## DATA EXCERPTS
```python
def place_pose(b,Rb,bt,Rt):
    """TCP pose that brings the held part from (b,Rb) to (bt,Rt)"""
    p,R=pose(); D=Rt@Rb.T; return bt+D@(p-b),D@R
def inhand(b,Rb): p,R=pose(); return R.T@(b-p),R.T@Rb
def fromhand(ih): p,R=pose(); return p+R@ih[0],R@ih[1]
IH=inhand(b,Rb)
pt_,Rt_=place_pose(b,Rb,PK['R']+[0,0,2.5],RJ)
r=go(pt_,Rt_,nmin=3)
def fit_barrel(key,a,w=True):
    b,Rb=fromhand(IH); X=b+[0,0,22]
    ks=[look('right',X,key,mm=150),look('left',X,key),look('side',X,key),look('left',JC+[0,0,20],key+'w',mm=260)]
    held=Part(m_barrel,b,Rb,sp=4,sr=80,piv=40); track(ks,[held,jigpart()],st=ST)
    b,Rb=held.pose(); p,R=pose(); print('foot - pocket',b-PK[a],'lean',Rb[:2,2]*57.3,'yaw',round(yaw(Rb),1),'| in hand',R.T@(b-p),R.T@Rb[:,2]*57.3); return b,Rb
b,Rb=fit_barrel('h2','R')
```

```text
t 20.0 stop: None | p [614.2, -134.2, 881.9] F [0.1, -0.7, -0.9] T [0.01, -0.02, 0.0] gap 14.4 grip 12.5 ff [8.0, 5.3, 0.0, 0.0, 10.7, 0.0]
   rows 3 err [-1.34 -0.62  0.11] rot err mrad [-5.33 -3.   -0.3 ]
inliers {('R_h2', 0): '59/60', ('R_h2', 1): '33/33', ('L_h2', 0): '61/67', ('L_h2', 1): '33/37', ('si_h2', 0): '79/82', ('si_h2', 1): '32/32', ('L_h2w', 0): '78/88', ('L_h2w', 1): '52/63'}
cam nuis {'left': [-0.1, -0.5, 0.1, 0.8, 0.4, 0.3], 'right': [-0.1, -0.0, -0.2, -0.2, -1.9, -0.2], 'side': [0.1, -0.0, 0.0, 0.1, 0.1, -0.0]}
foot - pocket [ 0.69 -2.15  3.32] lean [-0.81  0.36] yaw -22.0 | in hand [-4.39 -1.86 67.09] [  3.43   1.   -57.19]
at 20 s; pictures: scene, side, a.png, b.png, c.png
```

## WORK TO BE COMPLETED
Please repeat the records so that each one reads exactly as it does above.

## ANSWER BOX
```python
def place_pose(b,Rb,bt,Rt):
    """TCP pose that brings the held part from (b,Rb) to (bt,Rt)"""
    p,R=pose(); D=Rt@Rb.T; return bt+D@(p-b),D@R
def inhand(b,Rb): p,R=pose(); return R.T@(b-p),R.T@Rb
def fromhand(ih): p,R=pose(); return p+R@ih[0],R@ih[1]
IH=inhand(b,Rb)
pt_,Rt_=place_pose(b,Rb,PK['R']+[0,0,2.5],RJ)
r=go(pt_,Rt_,nmin=3)
def fit_barrel(key,a,w=True):
    b,Rb=fromhand(IH); X=b+[0,0,22]
    ks=[look('right',X,key,mm=150),look('left',X,key),look('side',X,key),look('left',JC+[0,0,20],key+'w',mm=260)]
    held=Part(m_barrel,b,Rb,sp=4,sr=80,piv=40); track(ks,[held,jigpart()],st=ST)
    b,Rb=held.pose(); p,R=pose(); print('foot - pocket',b-PK[a],'lean',Rb[:2,2]*57.3,'yaw',round(yaw(Rb),1),'| in hand',R.T@(b-p),R.T@Rb[:,2]*57.3); return b,Rb
b,Rb=fit_barrel('h2','R')
```

```text
t 20.0 stop: None | p [614.2, -134.2, 881.9] F [0.1, -0.7, -0.9] T [0.01, -0.02, 0.0] gap 14.4 grip 12.5 ff [8.0, 5.3, 0.0, 0.0, 10.7, 0.0]
   rows 3 err [-1.34 -0.62  0.11] rot err mrad [-5.33 -3.   -0.3 ]
inliers {('R_h2', 0): '59/60', ('R_h2', 1): '33/33', ('L_h2', 0): '61/67', ('L_h2', 1): '33/37', ('si_h2', 0): '79/82', ('si_h2', 1): '32/32', ('L_h2w', 0): '78/88', ('L_h2w', 1): '52/63'}
cam nuis {'left': [-0.1, -0.5, 0.1, 0.8, 0.4, 0.3], 'right': [-0.1, -0.0, -0.2, -0.2, -1.9, -0.2], 'side': [0.1, -0.0, 0.0, 0.1, 0.1, -0.0]}
foot - pocket [ 0.69 -2.15  3.32] lean [-0.81  0.36] yaw -22.0 | in hand [-4.39 -1.86 67.09] [  3.43   1.   -57.19]
at 20 s; pictures: scene, side, a.png, b.png, c.png
```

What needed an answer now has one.